Marianela Castillo Jaramillo, lectora contumaz e impenitente, en los madriles:

Los últimos de Filipinas en un cine de verano de mi pueblo, Armilla, en la provincia de Granada. Mi tita Lourdes, la hermana soltera de mi madre, nos llevó a verla a mi hermana, a mi prima Carmelina y a mí. Recuerdo que estaba sentada, en una silla de madera de tijera, entre mi tita y hermana. Recuerdo perfectamente, y sólo tenía cinco años, que antes de comenzar la película unos cuantos muchachos iban ofreciendo tabaco, caramelos, pipas de calabaza y polos de limón y de naranja. La tita nos compró un polo a cada una; el mío era de limón. De la película recuerdo el guerrear de los españoles y, sobre todo la música que aún recuerdo vivamente, y de que salí llorando del cine sin consuelo. La tita me dijo que si no dejaba de llorar nunca más me llevaría al cine. Lo que no recuerdo es si dejé de hacerlo. Ya ves, mi querido amigo: no me acuerdo de la mayoría de las películas que he visto hace poco, y Los últimos de Filipinas la tengo grabada a fuego. ¡Qué cosas!

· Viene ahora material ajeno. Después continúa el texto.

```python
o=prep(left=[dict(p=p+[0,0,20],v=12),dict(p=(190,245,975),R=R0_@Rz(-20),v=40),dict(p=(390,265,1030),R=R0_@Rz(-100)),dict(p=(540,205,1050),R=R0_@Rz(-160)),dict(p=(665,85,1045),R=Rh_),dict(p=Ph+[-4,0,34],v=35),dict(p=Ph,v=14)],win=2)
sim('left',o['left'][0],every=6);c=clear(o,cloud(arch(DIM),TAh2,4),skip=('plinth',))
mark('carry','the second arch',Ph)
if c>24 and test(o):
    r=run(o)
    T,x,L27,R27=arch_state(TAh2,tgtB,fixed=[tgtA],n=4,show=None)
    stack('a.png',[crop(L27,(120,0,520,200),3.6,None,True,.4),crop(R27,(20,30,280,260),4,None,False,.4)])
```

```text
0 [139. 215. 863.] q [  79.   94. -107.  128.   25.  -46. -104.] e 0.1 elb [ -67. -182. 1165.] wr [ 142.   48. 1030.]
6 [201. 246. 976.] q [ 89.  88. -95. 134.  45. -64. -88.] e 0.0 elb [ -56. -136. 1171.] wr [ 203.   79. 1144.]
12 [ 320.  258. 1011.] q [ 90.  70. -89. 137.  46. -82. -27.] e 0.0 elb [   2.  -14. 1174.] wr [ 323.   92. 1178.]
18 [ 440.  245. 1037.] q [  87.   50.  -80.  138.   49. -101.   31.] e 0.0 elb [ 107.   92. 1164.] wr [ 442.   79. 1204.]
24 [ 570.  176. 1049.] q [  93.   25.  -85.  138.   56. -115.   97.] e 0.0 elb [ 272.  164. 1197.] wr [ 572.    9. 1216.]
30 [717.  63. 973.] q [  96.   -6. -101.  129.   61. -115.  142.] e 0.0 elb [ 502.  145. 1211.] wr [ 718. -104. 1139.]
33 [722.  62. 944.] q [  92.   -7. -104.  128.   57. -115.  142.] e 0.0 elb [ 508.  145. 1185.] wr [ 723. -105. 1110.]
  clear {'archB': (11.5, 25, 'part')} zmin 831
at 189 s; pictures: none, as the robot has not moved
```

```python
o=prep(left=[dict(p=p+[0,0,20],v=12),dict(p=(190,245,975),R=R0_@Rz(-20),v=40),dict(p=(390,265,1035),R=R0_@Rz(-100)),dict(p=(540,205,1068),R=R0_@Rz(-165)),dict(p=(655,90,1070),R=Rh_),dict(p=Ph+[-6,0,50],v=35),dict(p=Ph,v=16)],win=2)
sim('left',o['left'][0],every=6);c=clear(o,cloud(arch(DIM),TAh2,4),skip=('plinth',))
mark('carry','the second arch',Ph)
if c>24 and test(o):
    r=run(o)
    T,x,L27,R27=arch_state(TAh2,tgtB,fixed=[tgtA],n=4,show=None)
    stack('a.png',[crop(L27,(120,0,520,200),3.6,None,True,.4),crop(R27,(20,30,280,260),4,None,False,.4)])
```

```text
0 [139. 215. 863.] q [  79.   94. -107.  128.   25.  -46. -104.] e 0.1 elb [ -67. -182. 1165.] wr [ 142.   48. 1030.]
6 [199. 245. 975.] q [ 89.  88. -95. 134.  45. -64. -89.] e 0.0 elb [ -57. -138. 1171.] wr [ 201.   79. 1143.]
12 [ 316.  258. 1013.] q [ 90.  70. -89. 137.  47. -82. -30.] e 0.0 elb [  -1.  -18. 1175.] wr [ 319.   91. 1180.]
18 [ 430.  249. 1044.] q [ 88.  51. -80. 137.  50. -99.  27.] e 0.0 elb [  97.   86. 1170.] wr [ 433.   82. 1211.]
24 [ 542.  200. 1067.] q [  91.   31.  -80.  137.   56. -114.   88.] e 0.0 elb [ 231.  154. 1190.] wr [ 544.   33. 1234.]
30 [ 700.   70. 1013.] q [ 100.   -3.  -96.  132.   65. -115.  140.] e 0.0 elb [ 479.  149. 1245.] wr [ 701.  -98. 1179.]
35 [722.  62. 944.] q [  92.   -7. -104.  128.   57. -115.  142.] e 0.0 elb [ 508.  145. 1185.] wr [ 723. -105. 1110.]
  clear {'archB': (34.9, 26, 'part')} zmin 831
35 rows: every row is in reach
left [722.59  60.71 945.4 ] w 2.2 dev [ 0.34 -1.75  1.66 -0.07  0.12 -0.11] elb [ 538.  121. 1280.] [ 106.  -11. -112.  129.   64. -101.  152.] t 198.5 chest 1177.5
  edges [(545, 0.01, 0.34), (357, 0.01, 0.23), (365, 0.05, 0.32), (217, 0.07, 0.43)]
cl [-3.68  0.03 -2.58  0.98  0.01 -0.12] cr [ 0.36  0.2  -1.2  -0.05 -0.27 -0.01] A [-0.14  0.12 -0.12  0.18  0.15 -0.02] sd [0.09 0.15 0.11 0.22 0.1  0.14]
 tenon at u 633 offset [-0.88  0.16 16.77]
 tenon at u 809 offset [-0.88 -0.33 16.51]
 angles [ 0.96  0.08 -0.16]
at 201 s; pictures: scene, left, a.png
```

Samuel Whelpley, ingeniero civil, tuitero y lector voraz, en Barranquilla (a) Caimanópolis:

​Mis primeras películas que recuerdo bien fueron llanto. Debía tener como 9 años cuando me llevaron en una matiné a ver Bambi. Lloré cuando la madre de Bambi muere y el padre se lo comunica: «Tu madre no volverá». Hubo otra berreada monumental, fue en una cinta de Franco Zefirelli que se llamaba El Campeón, con Jon Voight como un boxeador, padre soltero de un niño, que necesita dinero, y muere en el ring. Hubo otras más, pero si una película me hizo entender el cine como arte fue La piel dura, de Truffaut. Debía tener como 13 años cuando mi tío sacerdote me llevó a verlo. Ese día supe que el cine era algo más que diversión de un rato, sino un medio para contar historias, como la mía en ese momento. Recuerdo la escena. Un niño pequeño cae de un quinto piso y no le pasa nada. La mamá se desmaya de la impresión. «Los niños tienen la piel dura», le dice alguien.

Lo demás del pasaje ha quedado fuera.